Pier Giorgio Frassati et Carlo Acutis, deux âmes d'élite amies des pauvres
Sportif, farceur et bruyant, Pier Giorgio Frassati (La Croix) grimpe haut et descend bas, des montagnes piémontaises aux taudis de Turin. Un cœur de feu, une joie communicative, même s'il chante si faux qu'on l'appelle « Fracassati ». Tout doit rouler pour lui, selon la théorie de la reproduction sociale. Maman peintre, papa sénateur, diplomate, un temps ambassadeur à Berlin, et fondateur de La Stampa, journal à la reprise duquel il destine son fils, même s'il ne lui en parlera jamais en face. Frassati junior déçoit les attentes de ses parents, fait des fautes d'orthographe, peine à l'école. La pression de son milieu l'oblige à réussir, lui interdit aussi d'épouser la fille dont il est amoureux. Il y renonce pour sauver le mariage de ses parents qui ne s'entendent pas. La mondanité aurait dû emporter cette âme pour la noyer dans la vanité et les honneurs.
Mais c'est plus fort que lui : « Aller vers les pauvres, c'est aller vers Jésus », écrit-il (Collège des Bernardins). Ses études d'ingénieur ne le subliment pas ; il se rêve missionnaire. Dès l'âge de 17 ans, il rejoint les Conférences de saint Vincent de Paul. Sa compassion naturelle devient surnaturelle. Car très jeune, il se montre plein d'attention pour les autres. Un jour, il croise un enfant sans chaussures. Pier Giorgio lui donne les siennes et rentre chez lui pieds nus, disant à sa mère qu'il a rencontré un enfant qui en avait plus besoin que lui... Souvent, cet alpiniste reviendra à la maison à pied après avoir donné son ticket de tram, ou avec un manteau râpé après s'être délesté du sien, comme saint Martin. Si ses parents sont riches, il n'a que de l'argent de poche. Il garde des enfants, vend timbres et billets de tramway, fait la quête de porte en porte. Il offre une machine à coudre à une couturière, veuve avec enfants, qui n'en avait plus. Pier Giorgio passe plusieurs soirées par semaine auprès des pauvres, parfois jusque tard dans la nuit, y compris dans les logis où on le dissuade d'aller. Selon Luciana Frassati, sa sœur et son biographe (morte à 105 ans en 2007 !), il suit une quinzaine de familles pauvres de Turin, leur apporte de la nourriture, des vêtements et des médicaments. Si discrètement qu'à sa mort, la surprise est totale : mais qui sont ces indigents affluant autour de son cercueil, se dit la haute société piémontaise ? On retrouvera dans ses papiers des listes de pauvres et des annotations sur ce qu'il leur devait ou leur avait promis.
Comme Frassati, Carlo Acutis fait le bien en cachette. Comme lui, le « geek de Dieu » ne dévoilera l'étendue de sa compassion qu'après sa mort. Acutis utilise son argent de poche pour acheter des sacs de couchage, des couvertures, des repas qu'il distribue aux sans-abri de Milan. Il s'arrête pour discuter avec les personnes de la rue, qu'il connaît par leur prénom. Il ne donne pas seulement ; il se donne. Son bénévolat va des paroisses aux soupes populaires. Comme Frassati, il offre de petits sacrifices quotidiens pour que les pauvres profitent de ce dont il se prive.
Ces deux vies postulent qu'aider les pauvres n'est pas une option morale ou un geste superficiel, mais la mise en œuvre d'un commandement. C'est bien parce que Frassati et Acutis l'avaient intériorisé au plus haut point que leur rayonnement fut énorme. Rien n'est plus puissant qu'une injonction à la fois intérieure et supérieure ; rien n'est plus efficace que de se savoir responsable des autres et comptable de ses actes devant une autorité ultime, Dieu.
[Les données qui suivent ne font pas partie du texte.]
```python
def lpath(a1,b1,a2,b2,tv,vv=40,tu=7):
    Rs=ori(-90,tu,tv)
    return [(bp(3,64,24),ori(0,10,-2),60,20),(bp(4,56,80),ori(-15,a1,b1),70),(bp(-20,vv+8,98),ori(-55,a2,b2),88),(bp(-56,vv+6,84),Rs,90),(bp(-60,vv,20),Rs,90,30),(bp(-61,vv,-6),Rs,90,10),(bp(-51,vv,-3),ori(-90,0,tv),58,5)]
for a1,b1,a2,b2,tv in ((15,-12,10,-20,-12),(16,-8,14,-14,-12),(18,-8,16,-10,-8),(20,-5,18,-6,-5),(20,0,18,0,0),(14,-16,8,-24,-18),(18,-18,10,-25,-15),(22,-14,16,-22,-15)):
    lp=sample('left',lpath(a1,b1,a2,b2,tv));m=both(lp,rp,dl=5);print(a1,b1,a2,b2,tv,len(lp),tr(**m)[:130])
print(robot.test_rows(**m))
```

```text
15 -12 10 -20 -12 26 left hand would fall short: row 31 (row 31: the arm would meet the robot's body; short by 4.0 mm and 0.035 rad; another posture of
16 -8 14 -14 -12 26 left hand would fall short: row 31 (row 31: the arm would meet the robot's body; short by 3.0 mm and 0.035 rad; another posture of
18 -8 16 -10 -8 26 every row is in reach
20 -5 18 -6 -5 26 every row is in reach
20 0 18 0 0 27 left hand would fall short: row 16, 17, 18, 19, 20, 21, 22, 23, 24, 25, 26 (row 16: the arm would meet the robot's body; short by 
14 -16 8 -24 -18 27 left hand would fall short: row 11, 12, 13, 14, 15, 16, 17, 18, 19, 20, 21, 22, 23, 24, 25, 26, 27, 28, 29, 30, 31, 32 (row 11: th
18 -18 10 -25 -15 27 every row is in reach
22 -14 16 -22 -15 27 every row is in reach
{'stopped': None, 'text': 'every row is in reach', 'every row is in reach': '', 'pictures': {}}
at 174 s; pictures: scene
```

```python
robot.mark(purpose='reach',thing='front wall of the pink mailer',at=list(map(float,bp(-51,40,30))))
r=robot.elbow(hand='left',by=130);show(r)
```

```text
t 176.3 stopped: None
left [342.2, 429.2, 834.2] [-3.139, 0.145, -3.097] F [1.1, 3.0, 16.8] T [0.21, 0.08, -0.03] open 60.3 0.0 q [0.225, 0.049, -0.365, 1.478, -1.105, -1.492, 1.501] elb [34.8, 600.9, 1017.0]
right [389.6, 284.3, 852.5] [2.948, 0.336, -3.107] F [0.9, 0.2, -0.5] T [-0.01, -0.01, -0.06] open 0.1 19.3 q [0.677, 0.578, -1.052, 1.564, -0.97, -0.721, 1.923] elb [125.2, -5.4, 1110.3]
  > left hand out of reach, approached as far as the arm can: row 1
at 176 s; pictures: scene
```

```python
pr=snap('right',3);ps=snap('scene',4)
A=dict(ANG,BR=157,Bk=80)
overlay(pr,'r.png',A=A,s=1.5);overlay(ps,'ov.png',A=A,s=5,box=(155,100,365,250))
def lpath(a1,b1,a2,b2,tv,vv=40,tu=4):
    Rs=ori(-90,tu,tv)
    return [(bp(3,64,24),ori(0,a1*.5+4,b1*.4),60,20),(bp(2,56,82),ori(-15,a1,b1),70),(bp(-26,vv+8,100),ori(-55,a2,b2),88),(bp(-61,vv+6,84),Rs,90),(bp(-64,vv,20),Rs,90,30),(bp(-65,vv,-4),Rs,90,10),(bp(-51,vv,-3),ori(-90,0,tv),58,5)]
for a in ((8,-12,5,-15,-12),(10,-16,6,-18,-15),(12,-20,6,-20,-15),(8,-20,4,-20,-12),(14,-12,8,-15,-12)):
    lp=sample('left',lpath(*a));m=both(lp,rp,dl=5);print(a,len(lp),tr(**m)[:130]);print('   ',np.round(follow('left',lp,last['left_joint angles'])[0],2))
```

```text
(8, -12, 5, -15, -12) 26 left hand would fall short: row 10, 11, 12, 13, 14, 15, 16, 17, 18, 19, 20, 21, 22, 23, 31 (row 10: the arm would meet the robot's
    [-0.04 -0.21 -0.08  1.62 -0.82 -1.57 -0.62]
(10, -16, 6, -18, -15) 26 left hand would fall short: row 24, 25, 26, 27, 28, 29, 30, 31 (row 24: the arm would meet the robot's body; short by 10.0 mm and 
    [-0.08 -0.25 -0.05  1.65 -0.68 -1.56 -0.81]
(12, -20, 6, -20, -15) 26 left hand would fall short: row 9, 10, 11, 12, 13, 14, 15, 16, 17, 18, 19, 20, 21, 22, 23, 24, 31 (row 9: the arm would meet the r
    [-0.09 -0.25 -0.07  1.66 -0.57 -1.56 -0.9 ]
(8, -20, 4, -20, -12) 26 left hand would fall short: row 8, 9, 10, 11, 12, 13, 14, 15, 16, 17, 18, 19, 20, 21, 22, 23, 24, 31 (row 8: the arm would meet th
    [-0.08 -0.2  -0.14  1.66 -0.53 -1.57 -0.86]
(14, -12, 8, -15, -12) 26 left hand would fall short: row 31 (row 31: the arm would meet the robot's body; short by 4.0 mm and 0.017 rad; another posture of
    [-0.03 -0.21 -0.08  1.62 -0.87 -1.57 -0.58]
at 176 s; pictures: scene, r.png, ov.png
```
La charité, dans l'acception chrétienne, se distingue de la solidarité anonyme et coercitive, par l'amitié (la relation) et la disponibilité (le temps) qu'elle requiert. L'État est censé n'intervenir qu'en dernière instance pour accompagner ou compléter l'action de chacun. Seuls les plus déshérités doivent pouvoir compter sur lui. Cet esprit fait dépendre la question sociale de la responsabilité individuelle. Vue ainsi, la chose paraît fragile car facultative. Que faire si les personnes favorisées négligent leurs devoirs, ne s'estimant plus redevables de ce que l'éducation et la religion leur commandent ? Les pauvres n'auront alors d'autre choix que de s'abandonner aux idéologies collectivistes et liberticides, à tout le moins à l'État et à ses transferts sociaux.